The stainless steel scrap market has remained in balance during the COVID-19 crisis, but only because low demand has been met with low supply. Recyclers should prepare for a slow recovery and a drop in the value of stainless, analysts say. 

A Not-So-Bright OutlookAfter stainless steel scrap prices floundered in 2019, in January economists were cautiously projecting a better 2020 for the commodity—along with a continuing strong performance for its essential component, nickel. As ReMA economists Joe Pickard and Bret Biggers reported in Scrap’s January/February issue, commodity experts at Macquarie predicted a “recovery in the stainless steel market starting in the second half of 2020,” a bit of good news for stainless steel recyclers after a 2% decline in 304 stainless steel scrap prices in 2019. Of course, that prediction was BC—before coronavirus.
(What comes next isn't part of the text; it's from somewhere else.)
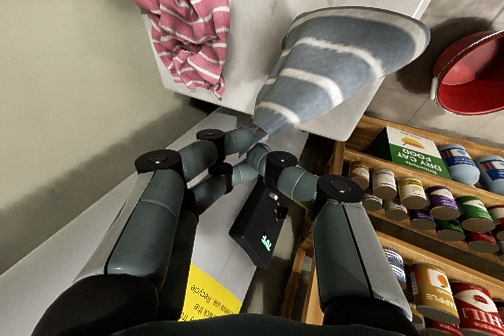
The onset of the pandemic dealt a blow to both production and consumption of stainless steel, like it did for many other metals. Due to manufacturing shutdowns, “auto production went to basically zero for almost two months, at least in America,” Biggers says, noting that other countries similarly reported 80% to 90% drops in automotive production and sales. According to steel and metals market analysts SMR, the automotive sector uses stainless steel for parts that make up exhaust systems, engine valves, fuel-injection components, structural parts, catalytic con-verters, trim, and more. Other stainless scrap-consuming sectors that have taken a hit include construction, food processing, aerospace, oil and gas, and home appliances. Construction projects are on hold, fewer people are eating out, and the airline industry is not investing in new airplane components. 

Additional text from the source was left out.